Reputation: 483
I am trying to sort this table first by IN_FID ascending from top to bottom, and then by Jurisdiction, ascending from left to right. I was able to pivot the table and sort by IN_FID, but how do I add a second sort from left to right.
df = pd.read_csv(r'C:my\path\myfile.csv')

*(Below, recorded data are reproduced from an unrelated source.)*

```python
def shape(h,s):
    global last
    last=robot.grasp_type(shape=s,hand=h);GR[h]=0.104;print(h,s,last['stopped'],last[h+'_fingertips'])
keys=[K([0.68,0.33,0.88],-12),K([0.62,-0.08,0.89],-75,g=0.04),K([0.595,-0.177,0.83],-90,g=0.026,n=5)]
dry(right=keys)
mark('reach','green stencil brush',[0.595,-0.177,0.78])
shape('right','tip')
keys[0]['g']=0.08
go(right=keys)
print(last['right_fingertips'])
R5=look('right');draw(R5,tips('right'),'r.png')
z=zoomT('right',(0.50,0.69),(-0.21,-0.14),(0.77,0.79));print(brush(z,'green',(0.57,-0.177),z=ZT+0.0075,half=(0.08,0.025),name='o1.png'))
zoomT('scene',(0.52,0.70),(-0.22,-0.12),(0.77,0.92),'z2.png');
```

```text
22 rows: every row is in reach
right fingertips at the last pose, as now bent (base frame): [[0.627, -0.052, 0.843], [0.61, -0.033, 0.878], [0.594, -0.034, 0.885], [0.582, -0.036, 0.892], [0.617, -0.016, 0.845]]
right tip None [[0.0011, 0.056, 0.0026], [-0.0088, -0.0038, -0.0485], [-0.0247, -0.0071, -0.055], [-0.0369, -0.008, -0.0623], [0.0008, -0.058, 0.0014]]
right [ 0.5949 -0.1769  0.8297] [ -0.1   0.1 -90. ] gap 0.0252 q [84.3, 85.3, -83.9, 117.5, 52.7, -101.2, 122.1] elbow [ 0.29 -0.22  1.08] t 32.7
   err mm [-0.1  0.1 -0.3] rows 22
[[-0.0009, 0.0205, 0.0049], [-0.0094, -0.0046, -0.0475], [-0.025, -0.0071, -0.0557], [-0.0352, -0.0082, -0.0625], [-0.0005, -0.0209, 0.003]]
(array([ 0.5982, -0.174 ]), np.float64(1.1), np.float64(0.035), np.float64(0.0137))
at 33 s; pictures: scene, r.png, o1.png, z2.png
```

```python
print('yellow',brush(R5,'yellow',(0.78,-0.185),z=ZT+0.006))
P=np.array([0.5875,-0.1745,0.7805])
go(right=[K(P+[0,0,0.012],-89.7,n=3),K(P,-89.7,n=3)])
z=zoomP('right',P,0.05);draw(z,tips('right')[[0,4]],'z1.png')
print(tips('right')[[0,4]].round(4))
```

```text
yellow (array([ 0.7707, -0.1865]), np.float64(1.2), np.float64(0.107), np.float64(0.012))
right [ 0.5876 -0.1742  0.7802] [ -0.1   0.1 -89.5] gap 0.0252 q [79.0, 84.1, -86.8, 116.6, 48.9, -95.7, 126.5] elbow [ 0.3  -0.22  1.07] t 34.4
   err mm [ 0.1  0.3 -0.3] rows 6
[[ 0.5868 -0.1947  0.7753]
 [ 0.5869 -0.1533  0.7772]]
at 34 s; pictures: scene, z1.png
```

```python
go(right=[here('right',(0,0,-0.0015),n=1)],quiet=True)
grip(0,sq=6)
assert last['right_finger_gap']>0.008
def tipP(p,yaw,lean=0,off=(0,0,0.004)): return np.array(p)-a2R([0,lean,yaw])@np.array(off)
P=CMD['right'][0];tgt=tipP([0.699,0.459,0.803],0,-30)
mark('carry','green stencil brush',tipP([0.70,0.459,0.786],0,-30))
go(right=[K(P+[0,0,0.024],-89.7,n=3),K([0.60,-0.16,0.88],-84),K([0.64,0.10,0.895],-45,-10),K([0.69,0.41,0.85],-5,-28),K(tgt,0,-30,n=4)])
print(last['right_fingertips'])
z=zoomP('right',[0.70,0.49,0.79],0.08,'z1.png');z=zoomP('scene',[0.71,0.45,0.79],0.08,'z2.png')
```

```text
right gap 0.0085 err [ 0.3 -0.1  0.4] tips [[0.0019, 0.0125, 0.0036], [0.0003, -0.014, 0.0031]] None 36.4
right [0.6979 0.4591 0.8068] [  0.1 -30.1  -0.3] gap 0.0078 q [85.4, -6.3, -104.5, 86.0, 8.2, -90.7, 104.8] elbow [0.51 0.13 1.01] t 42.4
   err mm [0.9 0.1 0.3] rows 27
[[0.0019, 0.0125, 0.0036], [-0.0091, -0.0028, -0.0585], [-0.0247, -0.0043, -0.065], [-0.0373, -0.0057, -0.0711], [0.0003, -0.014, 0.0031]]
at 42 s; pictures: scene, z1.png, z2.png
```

df['Key']=df.groupby('IN_FID').cumcount()+1
s=df.pivot_table(index='IN_FID',columns='Key',values=['Jurisdiction','CURR_VOL'],aggfunc='first')
s=s.sort_index(level=1,axis=1)
s.columns=s.columns.map('{0[0]}_{0[1]}'.format)
s.to_csv(r'C:\my\path\mynewfile.csv')
Where myfile.csv looks like this:
ROUTE_NAME CURR_VOL IN_FID NEAR_RANK Jurisdiction
test1 test1 1 test1 2
test1 test1 1 test1 3
test2 test2 2 test2 1
test3 test3 3 test3 2
test3 test3 3 test3 1
And mynewfile.csv would look like this:
IN_FID CURR_VOL_1 Jurisdiction_1 CURR_VOL_2 Jurisdiction_2
1 test1 2 test1 3
2 test2 1
3 test3 1 test3 2
Currently mynewfile.csv looks like this:
IN_FID CURR_VOL_1 Jurisdiction_1 CURR_VOL_2 Jurisdiction_2
1 test1 2 test1 3
2 test2 1
3 test3 2 test3 1
Any tips would be greatly appreciated.
Upvotes: 0
Views: 667
Reputation: 507
You can try this using groupby
on IN_FID
and then do unstack()
.
df_new = df.sort_values(['IN_FID','Jurisdiction']) \
.groupby('IN_FID')['CURR_VOL','Jurisdiction'] \
.apply(lambda x: pd.DataFrame(x.values, columns['CURR_VOL','Jurisdiction'])) \
.unstack().sort_index(1, level=1)
df_new.columns = df_new.columns.droplevel(1)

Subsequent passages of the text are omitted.